Le Grand Journal traite-t-il le FN comme les autres partis ?
Le Grand Journal recevait Marine Le Pen ce 22 mars pour revenir sur le premier tour des élections cantonales. Malheureusement, Michel Denisot et ses chroniqueurs se sont illustrés en faisant preuve d’une partialité grossière dans le traitement de leur invitée, en lui proposant de commenter une nouvelle fois les dérapages de son père dont elle s’était déjà maintes fois distanciées par le passé.
L’extrait proposé ici est tiré de la deuxième partie de l’émission, débutée par Michel Denisot en demandant à son invitée s’il y avait une différence de ligne politique entre elle et son père. Si cette question était parfaitement légitime puisqu’elle interrogeait sur un éventuel changement de ligne du Front National via le changement de son leader officiel, elle a fini par dériver sur la proposition insistante de diffuser un énième florilège des dérapages de Jean-Marie Le Pen. Quelle était la pertinence de cette démarche, alors que Marine Le Pen s’est déjà à maintes fois prononcée sur ces divers propos et que ceux-ci n’ont été relancés par aucune actualité ?

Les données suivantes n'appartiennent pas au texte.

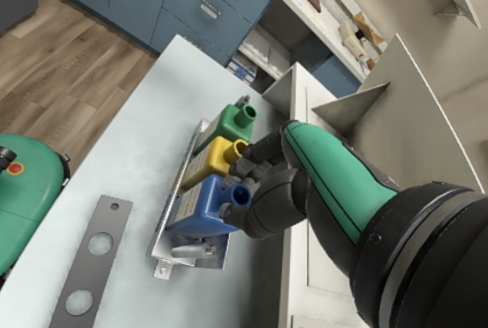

En réalité, le procédé est moins pernicieux en ce qu’il propose de commenter qu’en ce qu’il empêche de commenter, à savoir l’actualité et le positionnement politique de l’invitée, comme cela avait été le cas la veille avec Martine Aubry tout au long de son temps de parole (celle-ci put notamment s’exprimer longuement sur le cas libyen et le nucléaire). Marine Le Pen et ses interlocuteurs se sont en effet querellés pendant de longues minutes sur la question de ce montage, avant qu’Ariane Massenet ne passe au « Bureau de l’Info » et à un interrogatoire plutôt expéditif sur le positionnement et la stratégie de la présidente du FN. Que l’on soit sympathisant ou non de ce parti et de ses thèses, peut-on tolérer une quelconque inégalité de traitement de la sorte alors que les autorités ont décidé d’autoriser le Front National à participer aux élections ? A raison d’ailleurs, puisqu’il remplit a priori les critères définis par l’article 4 de la Constitution, à savoir le respect de la démocratie et de la souveraineté nationale. On pourra d’ailleurs se demander dans quelle mesure les partis de gouvernement respectent mieux ces principes que le Front National.

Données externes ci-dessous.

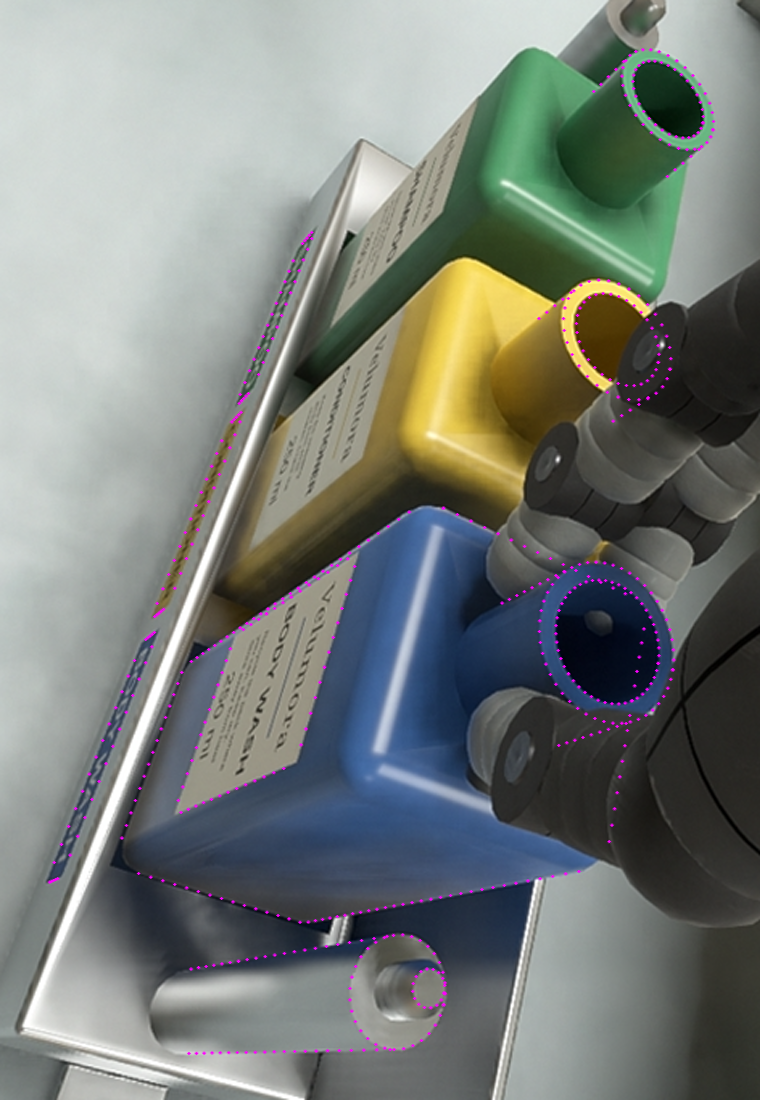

Soyons bien clair : ce qui est critiqué est très précisément l’usage injustifié du procédé ici décrit, et non pas l’attitude plutôt offensive adoptée par l’animateur et les chroniqueurs du Grand Journal à l’encontre de Marine Le Pen. Même si l’on peut déplorer qu’elle ne le soit pas toujours autant à l’égard de tous les invités, l’absence d’objectivité (qualité qu’aucun journaliste ne peut revendiquer) peut et doit toujours être compensée par un minimum d’équité de traitement, via notamment une interrogation sur les mêmes sujets pour tous les adversaires politiques, qui permettra une information équitable à l’encontre du téléspectateur. Ce à quoi le Grand Journal a procédé hier est une entreprise de désinformation au sens premier du terme, à savoir une entrave délibérée à une information légitime au profit d’une absence d’information.
Nota bene : L’auteur de cet article n’est ni militant ni sympathisant du Front National.